Obama hosts ‘beer summit’
Black professor, white cop meet at the White House
WASHINGTON – A national furor over race relations paused Thursday as President Barack Obama, in a shady spot on the White House lawn near the Rose Garden, sat down for beers with a black Harvard professor and the white police officer who arrested him two weeks ago.
For the two men who raised mugs of beer with the president, both dressed in suits and sitting stiffly in what was meant to be a casual moment, the discussion of race and policing will go on.
The arresting officer, Sgt. James Crowley of the Cambridge, Mass., police, said afterward that he and the professor, African-American studies scholar Henry Louis Gates Jr., had set plans to talk further in a more private setting.
But for Obama, the most anticipated happy hour in recent memory threatened to be little more than a timeout in an ongoing debate over racial profiling and other racially charged issues. Obama had uncharacteristically helped to escalate the national debate by wading into the issue from the White House, saying that the Cambridge police had “acted stupidly” in arresting the black professor on disorderly conduct charges at his own home.

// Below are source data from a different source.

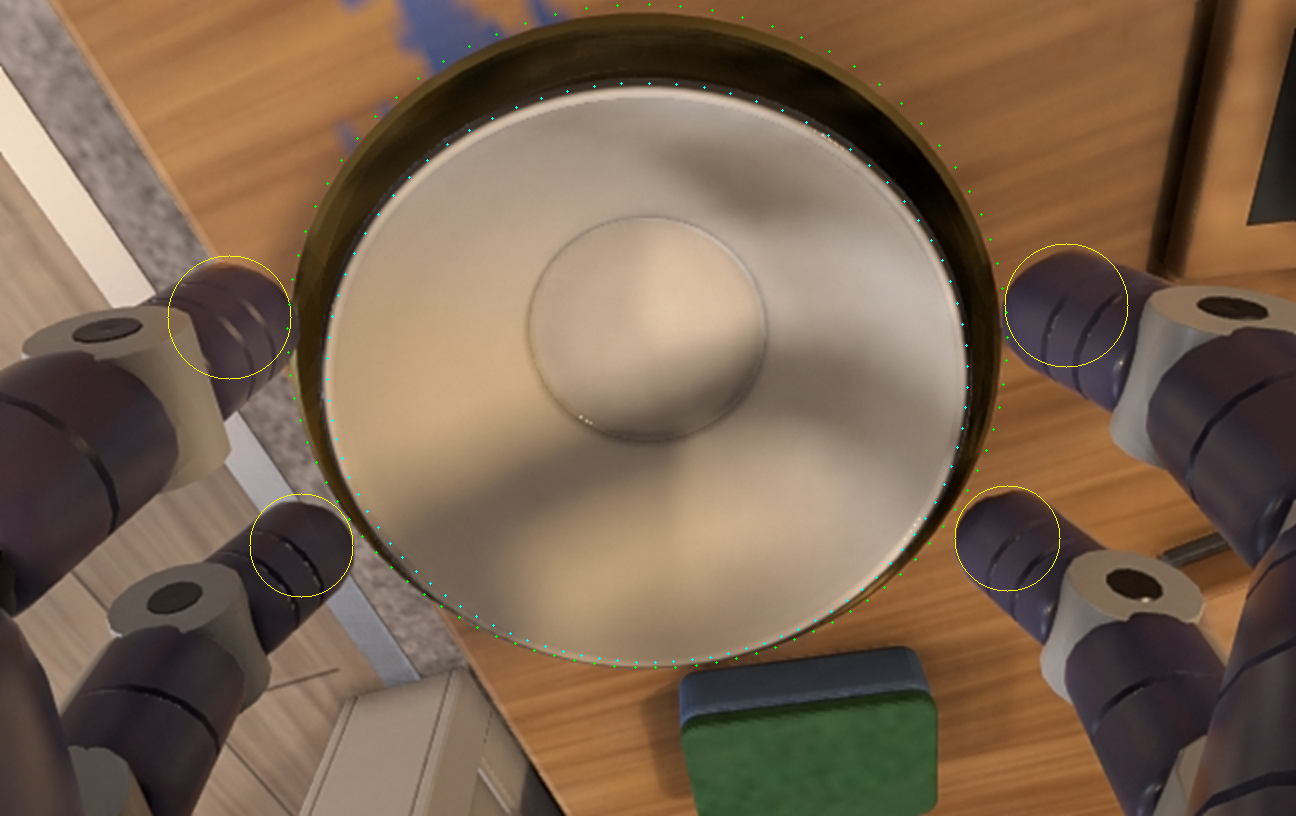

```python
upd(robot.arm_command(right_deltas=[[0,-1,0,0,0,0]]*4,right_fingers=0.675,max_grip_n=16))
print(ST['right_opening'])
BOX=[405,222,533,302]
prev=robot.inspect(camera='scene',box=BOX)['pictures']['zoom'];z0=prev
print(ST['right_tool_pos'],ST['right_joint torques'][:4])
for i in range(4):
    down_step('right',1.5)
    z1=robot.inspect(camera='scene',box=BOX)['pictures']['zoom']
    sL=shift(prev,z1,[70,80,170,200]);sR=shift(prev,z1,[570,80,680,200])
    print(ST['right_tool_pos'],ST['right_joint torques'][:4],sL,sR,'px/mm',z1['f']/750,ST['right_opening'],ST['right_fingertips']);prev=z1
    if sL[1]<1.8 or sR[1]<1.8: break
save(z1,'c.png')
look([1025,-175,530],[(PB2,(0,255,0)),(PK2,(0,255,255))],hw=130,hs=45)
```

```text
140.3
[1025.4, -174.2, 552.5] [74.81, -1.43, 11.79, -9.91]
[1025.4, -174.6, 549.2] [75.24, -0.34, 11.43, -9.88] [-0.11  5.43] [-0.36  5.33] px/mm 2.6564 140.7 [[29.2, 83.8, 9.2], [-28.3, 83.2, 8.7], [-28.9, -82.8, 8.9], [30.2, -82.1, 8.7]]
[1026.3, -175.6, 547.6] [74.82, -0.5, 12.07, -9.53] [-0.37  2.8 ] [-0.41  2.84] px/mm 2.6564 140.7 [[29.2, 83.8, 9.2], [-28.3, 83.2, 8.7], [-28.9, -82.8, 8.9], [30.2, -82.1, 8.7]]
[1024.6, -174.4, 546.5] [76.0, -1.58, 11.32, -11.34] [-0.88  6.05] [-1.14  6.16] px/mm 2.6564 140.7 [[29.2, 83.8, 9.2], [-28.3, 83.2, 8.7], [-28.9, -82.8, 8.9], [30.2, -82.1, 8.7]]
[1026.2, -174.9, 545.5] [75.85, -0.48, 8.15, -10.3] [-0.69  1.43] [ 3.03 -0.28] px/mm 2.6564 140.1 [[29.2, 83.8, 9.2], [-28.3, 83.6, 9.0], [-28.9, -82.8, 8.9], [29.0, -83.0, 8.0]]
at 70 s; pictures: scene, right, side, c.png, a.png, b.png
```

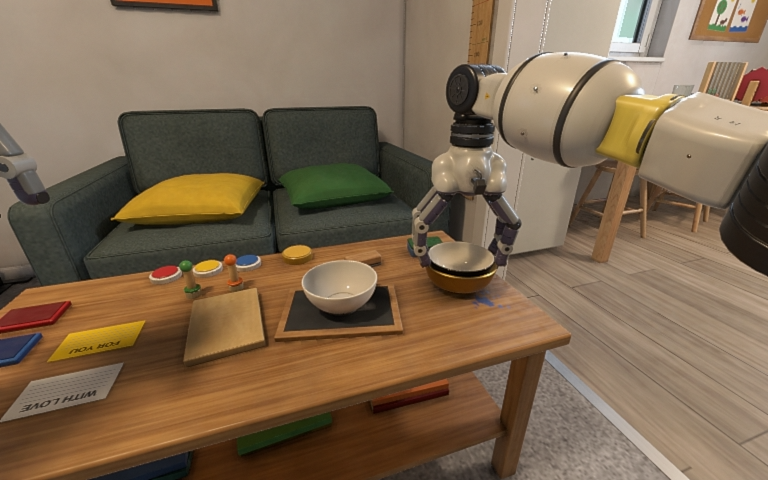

It was the most overt involvement yet by the country’s first black president in a racially charged matter, and Obama has tried gradually over the past week to ease the controversy – most notably by saying he regretted his choice of words and setting up what came to be known as a “beer summit.”
A small group of cameras and reporters was permitted to witness the meeting only for about 30 seconds and from about 50 feet away. If there was a lesson being taught, there was no way for the nation to hear it.
Gates and Crowley appeared to talk seriously, and at one point Obama gave a hearty laugh. Joining the three was Vice President Joe Biden, in shirtsleeves and drinking a non-alcoholic beer.